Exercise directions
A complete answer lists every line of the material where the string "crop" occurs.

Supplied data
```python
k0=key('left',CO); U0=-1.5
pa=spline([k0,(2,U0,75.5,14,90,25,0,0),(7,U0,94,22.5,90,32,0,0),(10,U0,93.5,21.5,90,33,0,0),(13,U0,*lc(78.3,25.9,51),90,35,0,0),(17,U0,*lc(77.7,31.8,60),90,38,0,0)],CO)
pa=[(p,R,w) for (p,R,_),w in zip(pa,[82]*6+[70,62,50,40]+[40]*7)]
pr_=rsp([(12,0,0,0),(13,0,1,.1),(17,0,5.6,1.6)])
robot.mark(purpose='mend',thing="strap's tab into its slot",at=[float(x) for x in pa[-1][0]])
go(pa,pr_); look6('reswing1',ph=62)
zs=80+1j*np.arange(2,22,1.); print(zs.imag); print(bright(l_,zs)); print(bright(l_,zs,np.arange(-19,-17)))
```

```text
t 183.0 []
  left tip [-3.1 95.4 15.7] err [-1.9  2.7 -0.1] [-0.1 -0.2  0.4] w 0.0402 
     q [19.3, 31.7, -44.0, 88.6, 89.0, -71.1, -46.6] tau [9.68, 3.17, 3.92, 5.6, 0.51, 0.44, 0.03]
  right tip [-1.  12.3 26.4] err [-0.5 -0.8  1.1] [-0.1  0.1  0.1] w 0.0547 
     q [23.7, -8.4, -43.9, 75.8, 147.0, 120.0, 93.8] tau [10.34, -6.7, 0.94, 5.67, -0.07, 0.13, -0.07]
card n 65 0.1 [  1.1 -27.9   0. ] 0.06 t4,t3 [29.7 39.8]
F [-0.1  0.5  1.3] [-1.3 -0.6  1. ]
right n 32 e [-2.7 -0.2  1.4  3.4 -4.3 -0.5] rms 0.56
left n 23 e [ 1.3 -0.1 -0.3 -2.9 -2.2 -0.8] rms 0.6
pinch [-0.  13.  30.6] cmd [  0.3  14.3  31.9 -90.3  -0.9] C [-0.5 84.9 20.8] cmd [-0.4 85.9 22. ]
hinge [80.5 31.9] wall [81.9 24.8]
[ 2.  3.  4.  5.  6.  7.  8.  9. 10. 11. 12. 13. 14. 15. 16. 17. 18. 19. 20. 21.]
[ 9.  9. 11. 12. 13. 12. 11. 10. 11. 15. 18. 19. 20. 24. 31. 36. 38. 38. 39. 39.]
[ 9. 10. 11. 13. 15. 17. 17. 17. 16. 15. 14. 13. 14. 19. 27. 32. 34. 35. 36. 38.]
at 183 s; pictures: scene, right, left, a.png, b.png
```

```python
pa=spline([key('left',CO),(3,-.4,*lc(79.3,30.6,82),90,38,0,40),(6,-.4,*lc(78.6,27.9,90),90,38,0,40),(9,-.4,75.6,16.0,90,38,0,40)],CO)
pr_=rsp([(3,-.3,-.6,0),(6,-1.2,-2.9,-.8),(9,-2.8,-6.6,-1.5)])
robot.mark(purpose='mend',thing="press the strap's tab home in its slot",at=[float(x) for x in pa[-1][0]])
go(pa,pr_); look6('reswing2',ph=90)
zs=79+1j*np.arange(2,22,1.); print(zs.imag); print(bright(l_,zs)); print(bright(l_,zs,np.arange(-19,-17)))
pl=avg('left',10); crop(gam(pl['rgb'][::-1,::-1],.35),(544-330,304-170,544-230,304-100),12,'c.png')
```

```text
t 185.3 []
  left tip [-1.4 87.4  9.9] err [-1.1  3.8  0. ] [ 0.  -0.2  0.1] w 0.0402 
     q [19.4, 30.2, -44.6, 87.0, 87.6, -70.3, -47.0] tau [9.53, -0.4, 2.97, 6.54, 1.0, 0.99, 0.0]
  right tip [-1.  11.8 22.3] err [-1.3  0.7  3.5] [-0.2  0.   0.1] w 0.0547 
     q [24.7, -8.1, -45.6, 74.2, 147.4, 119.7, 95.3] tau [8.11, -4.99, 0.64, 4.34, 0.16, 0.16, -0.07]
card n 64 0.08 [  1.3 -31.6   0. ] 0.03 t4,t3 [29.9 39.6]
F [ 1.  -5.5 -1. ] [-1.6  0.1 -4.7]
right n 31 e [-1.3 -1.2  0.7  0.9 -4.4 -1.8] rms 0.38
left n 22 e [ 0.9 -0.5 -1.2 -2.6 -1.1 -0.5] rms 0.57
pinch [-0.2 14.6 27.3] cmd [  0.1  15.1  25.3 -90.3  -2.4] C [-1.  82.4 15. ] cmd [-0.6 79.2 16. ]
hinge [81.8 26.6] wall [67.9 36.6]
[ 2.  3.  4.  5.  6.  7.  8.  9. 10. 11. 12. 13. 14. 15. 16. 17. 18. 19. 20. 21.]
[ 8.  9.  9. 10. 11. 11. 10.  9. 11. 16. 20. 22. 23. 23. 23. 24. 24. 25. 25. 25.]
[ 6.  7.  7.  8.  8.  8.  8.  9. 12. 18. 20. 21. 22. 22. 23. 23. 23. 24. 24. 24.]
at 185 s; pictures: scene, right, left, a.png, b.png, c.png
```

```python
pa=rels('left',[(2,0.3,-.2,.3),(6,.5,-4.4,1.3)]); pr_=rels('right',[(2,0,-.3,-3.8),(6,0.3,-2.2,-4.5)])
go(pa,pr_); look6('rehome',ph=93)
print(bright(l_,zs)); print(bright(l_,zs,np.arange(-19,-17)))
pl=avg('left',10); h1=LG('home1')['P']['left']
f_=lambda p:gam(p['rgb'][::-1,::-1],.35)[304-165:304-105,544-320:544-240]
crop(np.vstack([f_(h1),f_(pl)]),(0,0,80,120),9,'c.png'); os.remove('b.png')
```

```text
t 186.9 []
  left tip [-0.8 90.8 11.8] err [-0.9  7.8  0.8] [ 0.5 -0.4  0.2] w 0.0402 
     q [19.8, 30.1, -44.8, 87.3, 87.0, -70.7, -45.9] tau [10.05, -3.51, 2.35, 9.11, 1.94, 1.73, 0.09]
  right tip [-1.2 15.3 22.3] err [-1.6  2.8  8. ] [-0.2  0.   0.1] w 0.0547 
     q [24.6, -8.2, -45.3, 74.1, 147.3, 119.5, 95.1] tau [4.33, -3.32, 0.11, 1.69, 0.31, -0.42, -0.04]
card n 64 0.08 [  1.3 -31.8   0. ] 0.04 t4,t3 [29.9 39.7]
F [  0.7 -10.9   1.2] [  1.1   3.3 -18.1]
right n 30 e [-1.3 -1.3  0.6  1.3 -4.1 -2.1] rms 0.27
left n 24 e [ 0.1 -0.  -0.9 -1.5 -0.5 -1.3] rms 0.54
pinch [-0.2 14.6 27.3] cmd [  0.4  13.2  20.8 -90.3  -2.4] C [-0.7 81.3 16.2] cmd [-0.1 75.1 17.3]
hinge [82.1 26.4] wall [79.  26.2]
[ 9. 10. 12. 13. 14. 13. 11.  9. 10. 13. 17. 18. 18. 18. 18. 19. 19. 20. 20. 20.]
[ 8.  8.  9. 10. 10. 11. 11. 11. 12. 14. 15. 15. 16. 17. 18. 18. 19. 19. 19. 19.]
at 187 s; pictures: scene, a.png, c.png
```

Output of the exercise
pl=avg('left',10); crop(gam(pl['rgb'][::-1,::-1],.35),(544-330,304-170,544-230,304-100),12,'c.png')
crop(np.vstack([f_(h1),f_(pl)]),(0,0,80,120),9,'c.png'); os.remove('b.png')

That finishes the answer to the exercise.